We can apply this for ì from 0 to n-1 to fully invert the function. Baring mistakes, code could be (not tested):

function inv_tfunc([B0, B1, B2, B3, B4, B5, B6, B7]) {
    M = (((1<<(n-1))-1)<<1)+1; // mask for  n  bits
    A0 = A1 = A2 = A3 = A4 = A5 = A6 = A7 = 0; // initial value is immaterial
    for (i = 0; i < n; i = i + 1) {
        C0 = (B0^(maj(A3,A4,A5)<<1))&M;
        C1 = (B1^(maj(B0,A6,A7)<<1))&M;
        C2 = (B2^(maj(B1,A0,A1)<<1))&M;
        C3 = (B3^(maj(B2,A2,A3)<<1))&M;
        C4 = (B4^(maj(B3,A4,A5)<<1))&M;
        C5 = (B5^(maj(B4,A6,A7)<<1))&M;
        C6 = (B6^(maj(B5,A0,A1)<<1))&M;
        C7 = (B7^(maj(B6,A2,A3)<<1))&M;
        A0 = C1^C2^C4^C5^C7;
        A1 = C2^C3^C5^C6^C0;
        A2 = C3^C4^C6^C7^C1;
        A3 = C4^C5^C7^C0^C2;
        A4 = C5^C6^C0^C1^C3;
        A5 = C6^C7^C1^C2^C4;
        A6 = C7^C0^C2^C3^C5;
        A7 = C0^C1^C3^C4^C6;
    }
    return [A0, A1, A2, A3, A4, A5, A6, A7];
}

Note: The (corrected) expression for M builds a mask with the low-order n bit(s) set, assuming that the type of integers has at least (and including) n bits.
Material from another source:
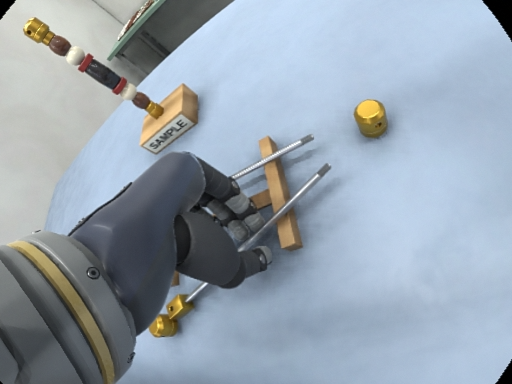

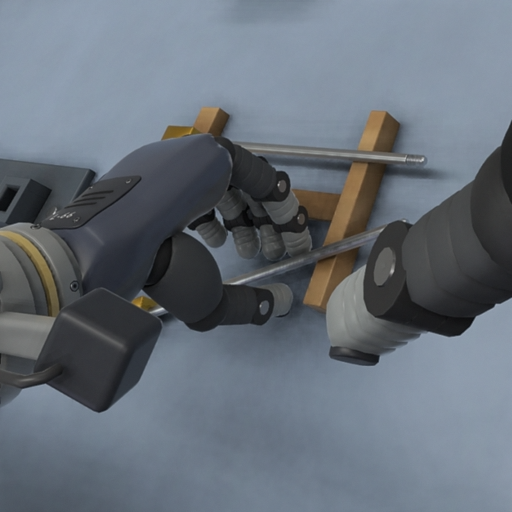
The &M insures that variables stay within n bits. If variables have exactly n bits (e.g. in C uint32_t variables with n = 32), we can do without M and &M. If variables have some fixed width larger than n, we can deffer the &M to the return step.